People who claim they’ve met aliens, been aboard their space craft or given birth to alien-human hybrid babies are 1.) suffering from a delusion and 2.) have no understanding of the size of the universe.
How can I so easily dismiss the multitude of reports by millions of otherwise sane and sober folks? Let’s take a look at how big a place this universe is anyway.
Physics tells us that it is impossible to achieve speeds greater than that of light itself. The commonly used denominator light year is defined as the distance light travels in one Earth year, approximately 6 trillion miles. Let’s assume that we could actually build a ship capable of sustaining life that matches the speed of light.
Leaving Earth we pass the Moon in 1 1/2 seconds. Venus flies by us in 2 1/2 minutes. The recently down-graded Pluto would take us 5 1/2 hours. So far so good. It will now take us several months at this speed to leave behind the gravitational influence of the Sun and escape our solar system. To get to the closest star, Proxima Centauri we’ve got to travel for more than four years.

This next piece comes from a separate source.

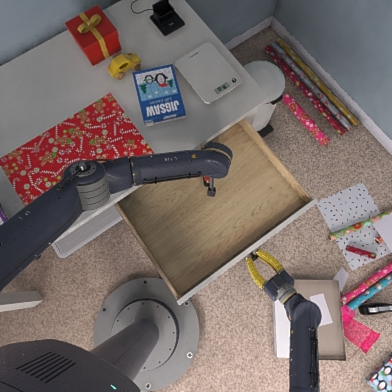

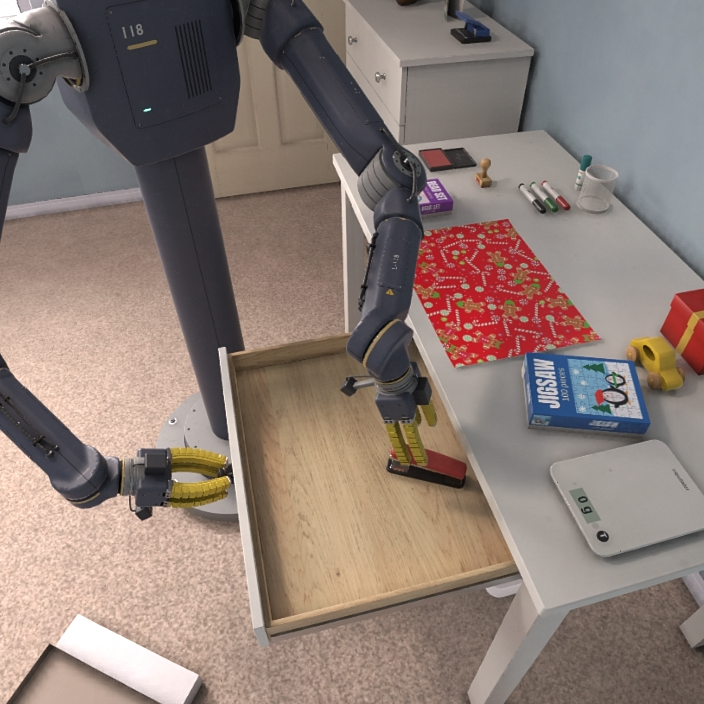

Here comes the problem. To get to the center of our own galaxy, one of billions observable by the Hubble Space Telescope, will take us 25,000 years. To get to the outer edge of the Milky Way requires 50,000 years at the speed of light. Wait, it gets worse. The closest galaxy to us is Andromeda. To get there we’d need to travel for 2.5 million years.
The farthest objects we can see with the HST would require a journey of 12 billion years. For comparison the age of the universe is currently believed to be 14.8 billion years.

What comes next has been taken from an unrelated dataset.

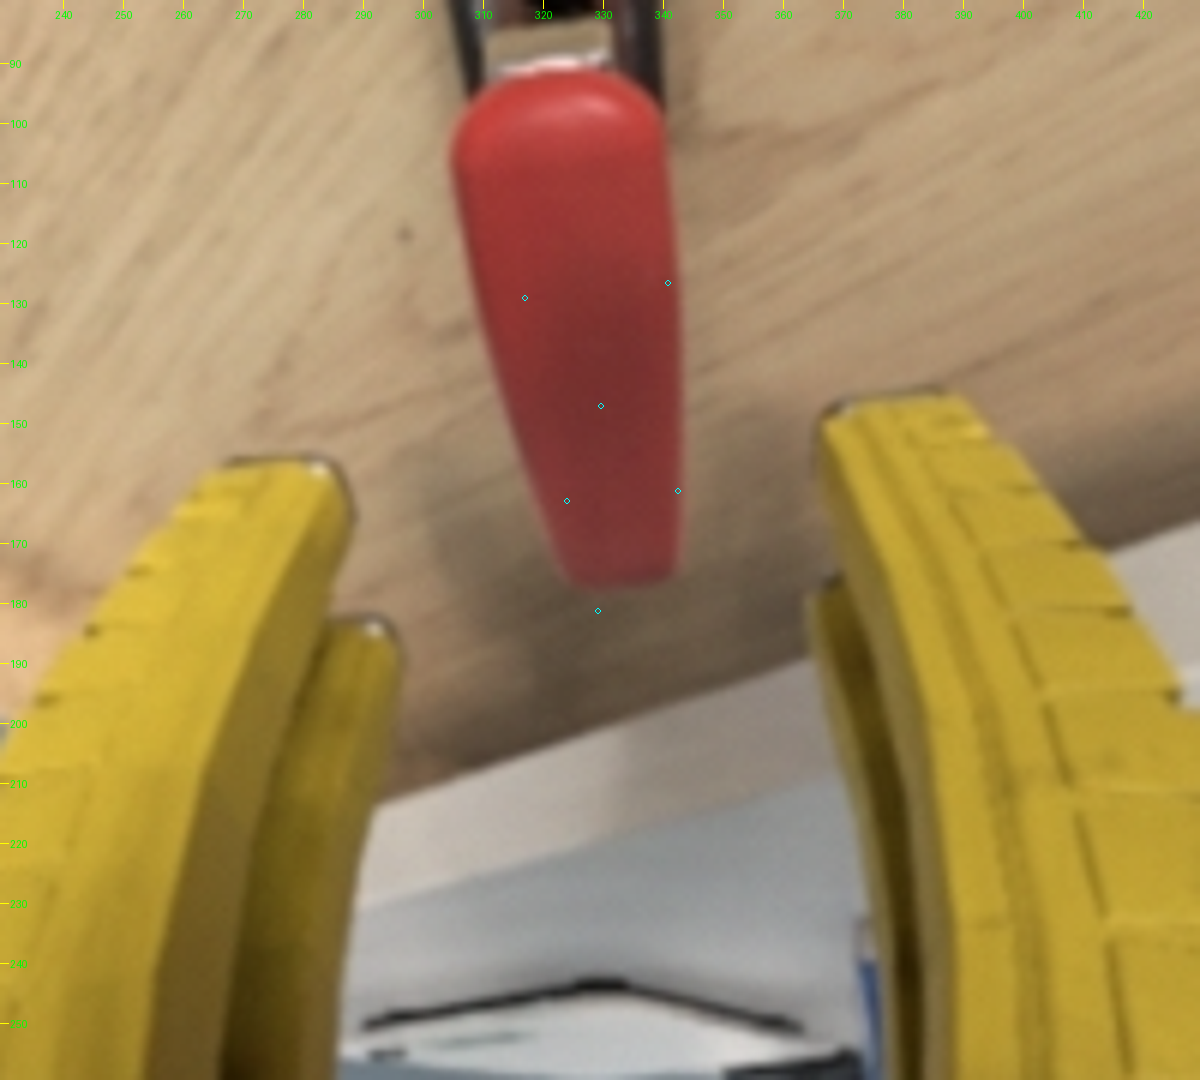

So while the odds certainly favor the possibility of intelligent life out there among the stars, the distances between us and them are almost incomprehensibly vast. Which makes the thousands of reports of alien ships seen or boarded since 1947 seem highly unlikely. Instead, E.T., the greys and the rest of the intergalactic menagerie come from that universe between our ears, the human brain, than from the one we see when we gaze into the night sky.
In future posts we’ll explore the genuine mysteries and complexities of the canine mind; the alien at our feet.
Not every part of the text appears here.